RECENT FICTION IN BRIEF

Spence + Lila, by Bobbie Ann Mason. New York: Harper & Row. $12.95. 176 pp.

Like its curiously punctuated title, this is a love story plus - a sweet look back at 40 years of married life, with some sly winks at society's contemporary foibles.

When Lila Culpepper is hospitalized for treatment of a potentially fatal illnes, both she and her husband, Spence, suddenly find themselves with time on their hands and memories on their minds.

As nurses flit in and out of her room, Lila reminisces about ripening blackberries and tomatoes, recalls a bus trip to the Badlands, and decides she's not about to give up the fight: ``This place ain't seen nothing yet. I'm tough as nails and rough as a cob!'' Spence, as he wanders through empty rooms at home, realizes how happy he's been on their Kentucky farm and how proud he is of the three grown children they've raised.

That's it, for action. What makes this such an enjoyable and memorable novel are author Bobbie Ann Mason's gentle insight and graceful prose.
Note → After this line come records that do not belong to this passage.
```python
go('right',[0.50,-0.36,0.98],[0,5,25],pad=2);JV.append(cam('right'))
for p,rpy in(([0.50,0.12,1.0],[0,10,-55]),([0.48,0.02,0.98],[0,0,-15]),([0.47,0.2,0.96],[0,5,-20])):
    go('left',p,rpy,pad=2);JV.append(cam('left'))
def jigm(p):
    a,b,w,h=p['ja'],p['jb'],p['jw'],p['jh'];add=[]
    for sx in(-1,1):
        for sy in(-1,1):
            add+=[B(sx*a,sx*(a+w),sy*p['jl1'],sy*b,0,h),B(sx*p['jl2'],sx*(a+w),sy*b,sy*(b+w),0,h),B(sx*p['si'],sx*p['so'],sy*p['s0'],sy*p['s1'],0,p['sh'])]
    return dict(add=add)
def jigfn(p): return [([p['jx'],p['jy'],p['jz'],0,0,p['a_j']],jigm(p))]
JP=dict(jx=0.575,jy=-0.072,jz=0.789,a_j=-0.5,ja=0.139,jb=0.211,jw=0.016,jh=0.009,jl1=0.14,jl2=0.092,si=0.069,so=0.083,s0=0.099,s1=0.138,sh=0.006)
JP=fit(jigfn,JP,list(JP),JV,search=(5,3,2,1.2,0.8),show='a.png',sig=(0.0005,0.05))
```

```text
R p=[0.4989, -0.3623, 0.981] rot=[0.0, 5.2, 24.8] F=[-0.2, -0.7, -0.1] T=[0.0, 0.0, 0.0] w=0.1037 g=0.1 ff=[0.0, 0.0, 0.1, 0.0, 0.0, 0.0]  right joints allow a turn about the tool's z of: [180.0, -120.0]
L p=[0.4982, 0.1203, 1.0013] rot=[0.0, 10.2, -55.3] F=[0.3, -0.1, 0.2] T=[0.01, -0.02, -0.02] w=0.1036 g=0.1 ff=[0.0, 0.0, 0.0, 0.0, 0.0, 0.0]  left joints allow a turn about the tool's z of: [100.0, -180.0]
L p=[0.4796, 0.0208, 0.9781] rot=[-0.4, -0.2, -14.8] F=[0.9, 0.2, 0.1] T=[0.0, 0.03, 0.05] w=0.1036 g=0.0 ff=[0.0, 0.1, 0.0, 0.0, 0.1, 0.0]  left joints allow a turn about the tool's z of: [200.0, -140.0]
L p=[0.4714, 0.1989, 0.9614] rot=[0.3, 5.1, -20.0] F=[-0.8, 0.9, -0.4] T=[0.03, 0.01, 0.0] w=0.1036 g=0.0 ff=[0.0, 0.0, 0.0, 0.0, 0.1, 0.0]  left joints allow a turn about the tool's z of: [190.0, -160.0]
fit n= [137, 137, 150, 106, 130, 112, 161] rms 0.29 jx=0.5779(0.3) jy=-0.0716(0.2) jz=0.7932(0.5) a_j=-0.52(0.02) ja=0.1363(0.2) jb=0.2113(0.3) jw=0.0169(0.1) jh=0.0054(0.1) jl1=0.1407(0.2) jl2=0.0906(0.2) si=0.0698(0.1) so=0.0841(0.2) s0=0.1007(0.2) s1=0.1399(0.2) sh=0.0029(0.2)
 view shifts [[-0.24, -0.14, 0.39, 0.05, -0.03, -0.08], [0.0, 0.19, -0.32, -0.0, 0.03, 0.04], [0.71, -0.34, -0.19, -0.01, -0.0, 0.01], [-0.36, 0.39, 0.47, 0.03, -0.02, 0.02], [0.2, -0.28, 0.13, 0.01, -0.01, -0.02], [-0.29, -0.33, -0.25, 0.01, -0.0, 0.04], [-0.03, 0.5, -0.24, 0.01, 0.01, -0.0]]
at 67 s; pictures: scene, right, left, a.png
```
Her Southern dialect hits the mark every time, and her images are tangy as home-grown rhubarb: a herd of Guernseys, seen from a plane, ``scatters like pieces of a breaking dish,'' and a garrulous neighbor has ``the sensitivity of a turnip.''

A fun evening, for Lila, means watching ``I Love Lucy'' in the living room, sitting beside a dishpan full of popcorn. For an even better time, try a cozy chair and this heartwarming novel. Summer Light, by Roxana Robinson. New York: Viking. $16.95. 200 pp.

Character development is at the core of this nicely paced first novel about a young woman who is forced to deal with her perceived inadequacies and to take some tentative steps in a forward direction.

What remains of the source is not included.